EDITORIAL |
Luis Moreno Ocampo, un distinguido jurista argentino, experimentado luchador por los derechos humanos y principal fiscal de la Corte Penal Internacional (CPI), ha hecho lo que tenía que hacer: luego de tres años de laboriosa investigación y ante abrumadoras evidencias de que Omar Hassan al-Bashir, presidente de Sudán, es responsable de una de las más escalofriantes masacres contemporáneas (aún en curso), ha solicitado formalmente a ese alto tribunal que dicte orden de captura en su contra y lo procese, bajo cargos de genocidio, crímenes de guerra y crímenes contra la humanidad.
Su decisión tiene una enorme trascendencia para la constante y difícil lucha en pro de los derechos y la dignidad de los seres humanos alrededor del mundo. Porque solo mediante una real voluntad de terminar con la impunidad de los peores déspotas será posible cumplir plenamente con el mandato de la CPI.
Desde su establecimiento, hace diez años, como una institución permanente encargada de “ejercer su jurisdicción sobre personas por los más serios crímenes de interés internacional”, es la primera vez que la Corte inicia trámites de procesamiento contra un jefe de Estado en funciones; también es la primera en que su fiscal presenta cargos por genocidio.
Según la investigación del Moreno Ocampo, Bashir es directamente responsable de haber “orquestado e implementado” un plan para aniquilar tres grupos étnicos –losfur , losmasalit y loszaghawa – en la provincia sudanesa de Darfur, escenario de perversos enfrentamientos entre varias facciones rebeldes, fuerzas del Gobierno y milicias apoyadas por este. Se estima que las víctimas de este intento deliberado de “limpieza” étnica ascienden a 35.000 personas inocentes; sin embargo, los cálculos más respetados consideran que el total de civiles masacrados en los cinco años de conflicto se eleva a 300.000, mientras los desplazados llegan a millones.

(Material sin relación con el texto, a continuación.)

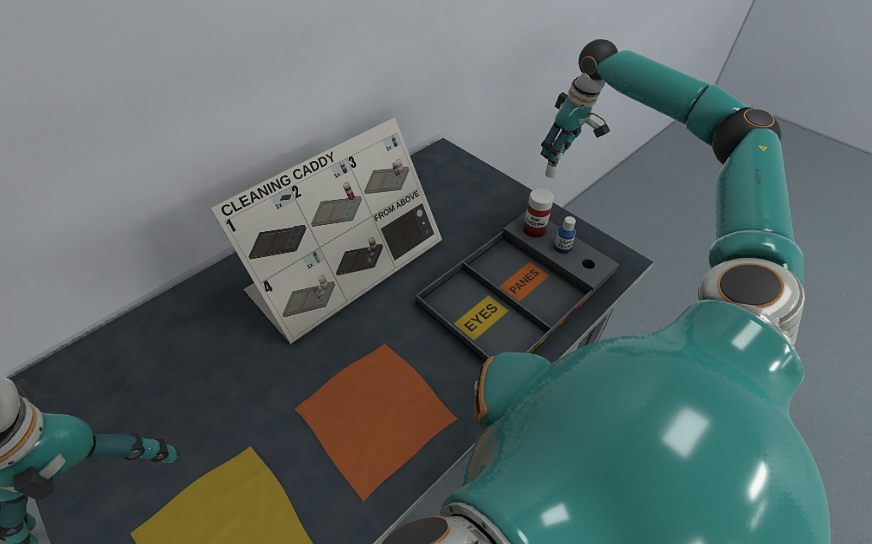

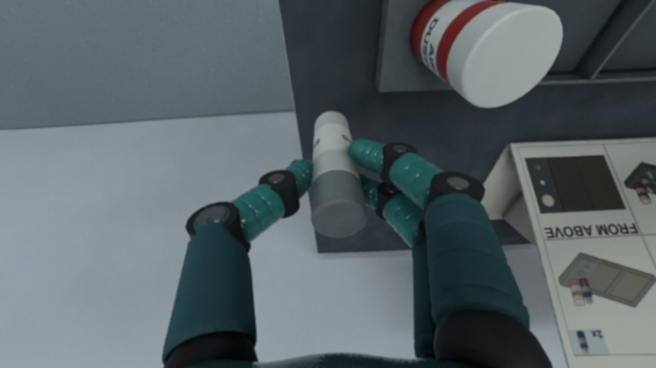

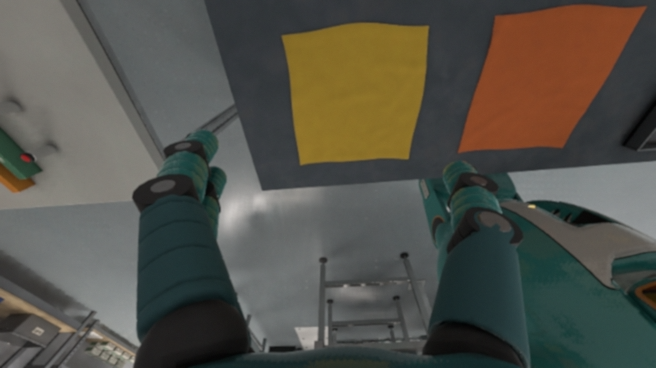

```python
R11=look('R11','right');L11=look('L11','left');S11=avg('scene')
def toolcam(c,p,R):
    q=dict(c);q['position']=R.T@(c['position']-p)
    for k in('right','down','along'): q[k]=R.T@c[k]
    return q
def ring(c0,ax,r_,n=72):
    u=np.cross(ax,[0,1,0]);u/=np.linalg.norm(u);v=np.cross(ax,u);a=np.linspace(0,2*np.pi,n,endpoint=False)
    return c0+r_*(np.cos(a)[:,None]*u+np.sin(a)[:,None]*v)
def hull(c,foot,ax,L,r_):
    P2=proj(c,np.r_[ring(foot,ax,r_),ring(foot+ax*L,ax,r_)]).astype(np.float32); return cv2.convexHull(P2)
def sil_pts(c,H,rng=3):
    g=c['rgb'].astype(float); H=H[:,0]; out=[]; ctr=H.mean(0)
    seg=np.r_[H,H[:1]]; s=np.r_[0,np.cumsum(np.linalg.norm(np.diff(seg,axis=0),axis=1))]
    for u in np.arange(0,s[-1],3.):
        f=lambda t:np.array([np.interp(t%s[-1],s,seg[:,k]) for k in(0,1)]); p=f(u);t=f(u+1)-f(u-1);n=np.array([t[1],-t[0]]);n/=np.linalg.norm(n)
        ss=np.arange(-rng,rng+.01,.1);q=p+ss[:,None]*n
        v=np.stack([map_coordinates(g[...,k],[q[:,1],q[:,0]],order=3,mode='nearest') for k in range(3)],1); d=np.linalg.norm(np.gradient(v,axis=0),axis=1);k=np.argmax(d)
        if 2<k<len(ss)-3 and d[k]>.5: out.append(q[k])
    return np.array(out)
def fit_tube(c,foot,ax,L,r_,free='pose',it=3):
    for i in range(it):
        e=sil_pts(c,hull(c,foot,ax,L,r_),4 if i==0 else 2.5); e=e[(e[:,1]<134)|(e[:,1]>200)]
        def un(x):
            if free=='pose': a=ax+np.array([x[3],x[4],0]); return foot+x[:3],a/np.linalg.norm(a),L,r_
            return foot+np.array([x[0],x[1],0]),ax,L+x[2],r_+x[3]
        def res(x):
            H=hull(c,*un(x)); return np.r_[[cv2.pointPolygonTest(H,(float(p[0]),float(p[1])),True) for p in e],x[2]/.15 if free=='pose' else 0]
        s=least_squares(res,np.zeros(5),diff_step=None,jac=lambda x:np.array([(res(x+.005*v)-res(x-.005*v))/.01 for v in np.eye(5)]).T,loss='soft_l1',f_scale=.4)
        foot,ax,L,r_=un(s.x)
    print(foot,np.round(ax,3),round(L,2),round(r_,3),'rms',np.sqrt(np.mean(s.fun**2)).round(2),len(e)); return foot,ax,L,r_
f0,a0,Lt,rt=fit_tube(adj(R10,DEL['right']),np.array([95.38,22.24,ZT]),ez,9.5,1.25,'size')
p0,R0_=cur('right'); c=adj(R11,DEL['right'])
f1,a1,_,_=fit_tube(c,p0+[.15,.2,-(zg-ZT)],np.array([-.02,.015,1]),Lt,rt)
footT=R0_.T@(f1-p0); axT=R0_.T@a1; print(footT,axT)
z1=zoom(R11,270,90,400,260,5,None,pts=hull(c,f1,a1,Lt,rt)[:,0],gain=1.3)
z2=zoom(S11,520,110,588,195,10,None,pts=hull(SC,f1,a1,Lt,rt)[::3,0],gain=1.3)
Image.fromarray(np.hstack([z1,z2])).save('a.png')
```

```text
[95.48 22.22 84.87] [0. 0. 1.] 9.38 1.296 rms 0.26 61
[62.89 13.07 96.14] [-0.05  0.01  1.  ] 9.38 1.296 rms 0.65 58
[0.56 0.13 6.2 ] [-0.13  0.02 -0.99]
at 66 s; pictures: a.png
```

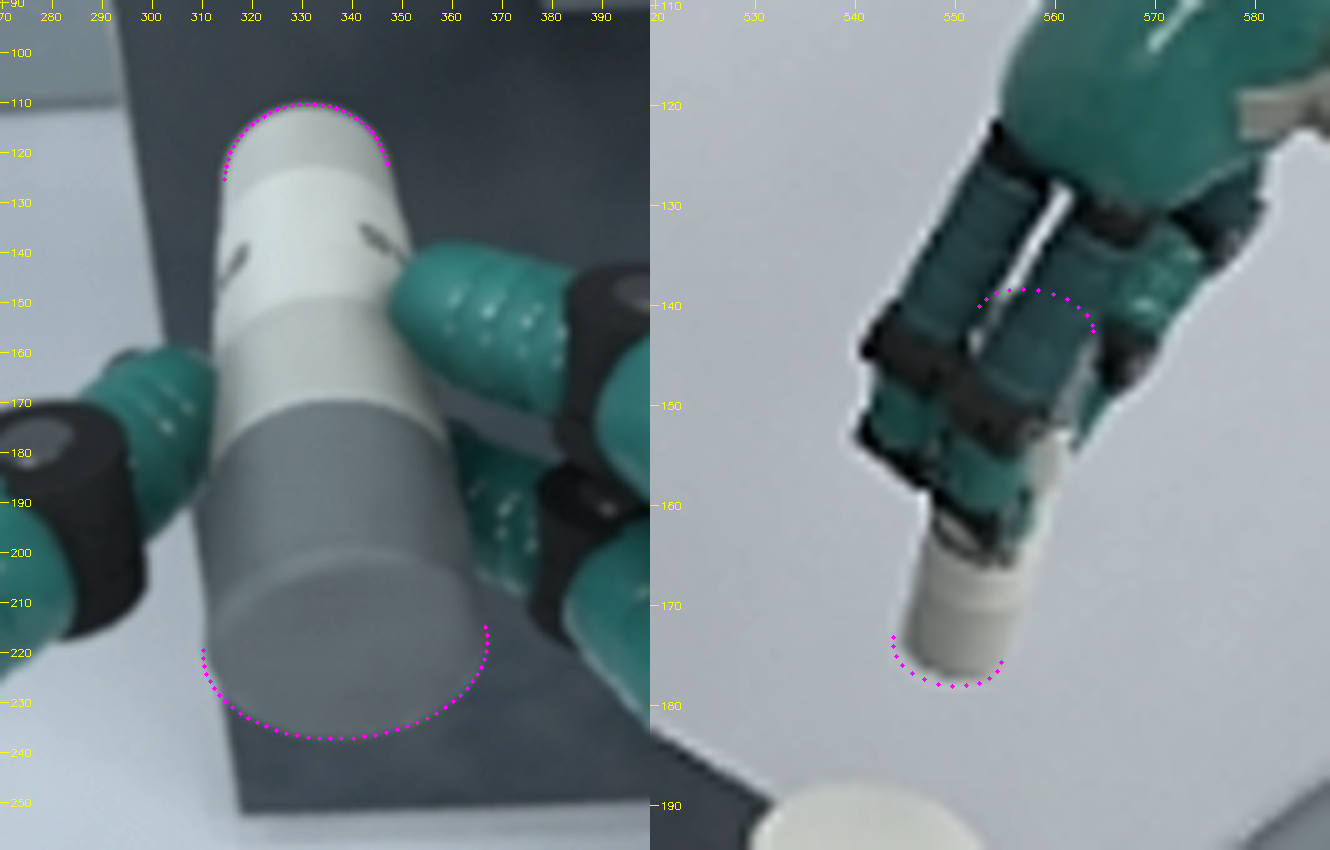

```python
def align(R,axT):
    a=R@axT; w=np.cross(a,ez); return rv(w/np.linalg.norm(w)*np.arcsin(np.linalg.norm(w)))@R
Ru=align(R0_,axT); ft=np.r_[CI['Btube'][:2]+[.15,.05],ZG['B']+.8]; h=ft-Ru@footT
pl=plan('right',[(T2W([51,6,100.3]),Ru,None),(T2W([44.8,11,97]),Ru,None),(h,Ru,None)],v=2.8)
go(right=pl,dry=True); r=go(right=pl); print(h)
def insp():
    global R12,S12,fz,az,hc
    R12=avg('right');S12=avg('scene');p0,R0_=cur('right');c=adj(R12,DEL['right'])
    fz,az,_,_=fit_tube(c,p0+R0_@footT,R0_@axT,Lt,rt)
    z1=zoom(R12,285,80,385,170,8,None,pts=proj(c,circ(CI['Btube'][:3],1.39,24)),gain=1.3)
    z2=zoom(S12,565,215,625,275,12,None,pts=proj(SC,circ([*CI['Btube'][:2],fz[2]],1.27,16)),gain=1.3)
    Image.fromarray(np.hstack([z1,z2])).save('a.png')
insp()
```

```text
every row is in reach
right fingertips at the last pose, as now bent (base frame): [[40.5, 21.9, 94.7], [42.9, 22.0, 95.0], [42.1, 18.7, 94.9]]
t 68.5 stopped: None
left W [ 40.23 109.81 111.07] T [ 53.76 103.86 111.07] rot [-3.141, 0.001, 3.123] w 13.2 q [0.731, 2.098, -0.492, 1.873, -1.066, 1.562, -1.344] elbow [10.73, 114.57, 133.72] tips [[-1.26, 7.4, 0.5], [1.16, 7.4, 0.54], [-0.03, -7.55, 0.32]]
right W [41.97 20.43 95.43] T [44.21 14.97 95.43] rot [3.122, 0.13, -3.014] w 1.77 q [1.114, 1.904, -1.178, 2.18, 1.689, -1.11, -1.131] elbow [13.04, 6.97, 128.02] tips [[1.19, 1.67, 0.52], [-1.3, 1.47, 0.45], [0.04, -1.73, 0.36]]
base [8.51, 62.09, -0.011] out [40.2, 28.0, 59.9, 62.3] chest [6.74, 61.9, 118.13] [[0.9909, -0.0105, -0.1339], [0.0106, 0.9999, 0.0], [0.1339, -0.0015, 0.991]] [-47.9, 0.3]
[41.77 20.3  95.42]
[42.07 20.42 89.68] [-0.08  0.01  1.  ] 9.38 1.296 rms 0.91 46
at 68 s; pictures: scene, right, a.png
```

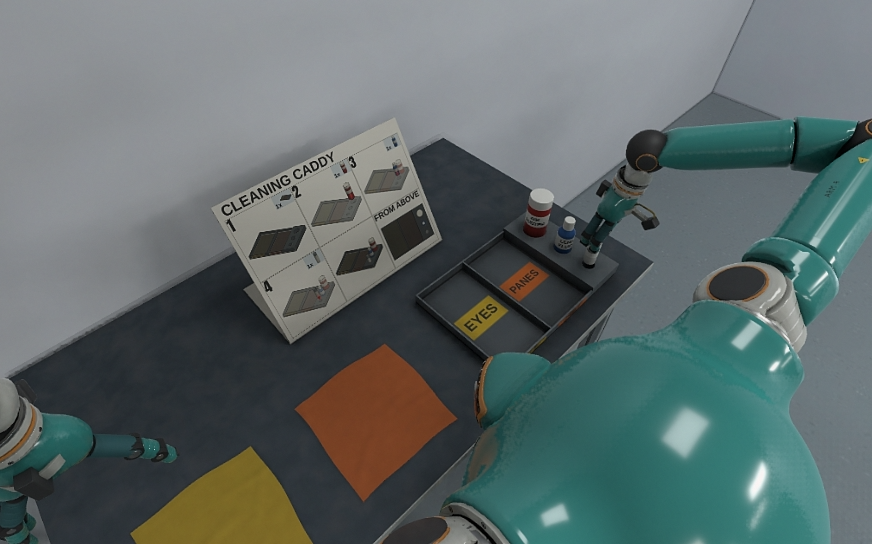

Y todo esto ha ocurrido en medio de una vergonzosa y errática conducta internacional. Porque ni el Consejo de Seguridad de Naciones Unidas ni la Organización de Unidad Africana (OUA) han desplegado las fuerzas y los recursos necesarios para frenar la carnicería.
Las reacciones frente a las gestiones del fiscal han sido diversas. Por un lado, varias organizaciones defensoras de los derechos humanos y países de tradición democrática, a los que nos sumamos, han expresado su complacencia. En otro extremo, representantes de regímenes también despóticos y que, de diferentes formas, han sido cómplices de Bashir –como China, que le vende armas y le compra petróleo–, se oponen rotundamente a la iniciativa. Pero también están los que, aunque defienden los derechos básicos y rechazan la carnicería y al carnicero de Darfur, temen que un eventual procesamiento endurecerá al Presidente sudanés y su régimen, dificultará aún más el trabajo del personal humanitario que trata de aliviar las terribles penalidades de los civiles en la zona y, en síntesis, podría producir sobre la población un efecto más grave que si no se hiciera nada.
Discrepamos totalmente de lo anterior. A nadie de buena voluntad le interesa que el conflicto se torne aún más sanguinario. Pero la comunidad internacional no puede dejarse sobornar por Bashir; tampoco permanecer impasible por más tiempo ante sus atrocidades. Al contrario, más bien debe incrementar sus presiones para que cambie de actitud.
Según las regulaciones de la CPI, el Consejo de Seguridad puede diferir por 12 meses la decisión en torno al pedido del fiscal. Hacer esto podría ser una manera de abrir una oportunidad para buscar una salida a la crisis, pero siempre que, junto a la posposición, se incremente la acción de las Naciones Unidas, la OUA y otros actores globales, para proteger más eficazmente a los civiles y ponerles freno a las masacres. Lo que, sin embargo, no debe hacerse, en ninguna circunstancia, es frenar del todo esta ejemplar acción de Moreno Ocampo y –eventualmente– la CPI. Porque lo que está de por medio no solo es el grave caso de Darfur y la imperiosa necesidad de que los culpables sean castigados ejemplarmente, sino la propia eficacia y legitimidad de la Corte y de su crucial tarea de actuar frente a los peores crímenes contra la humanidad.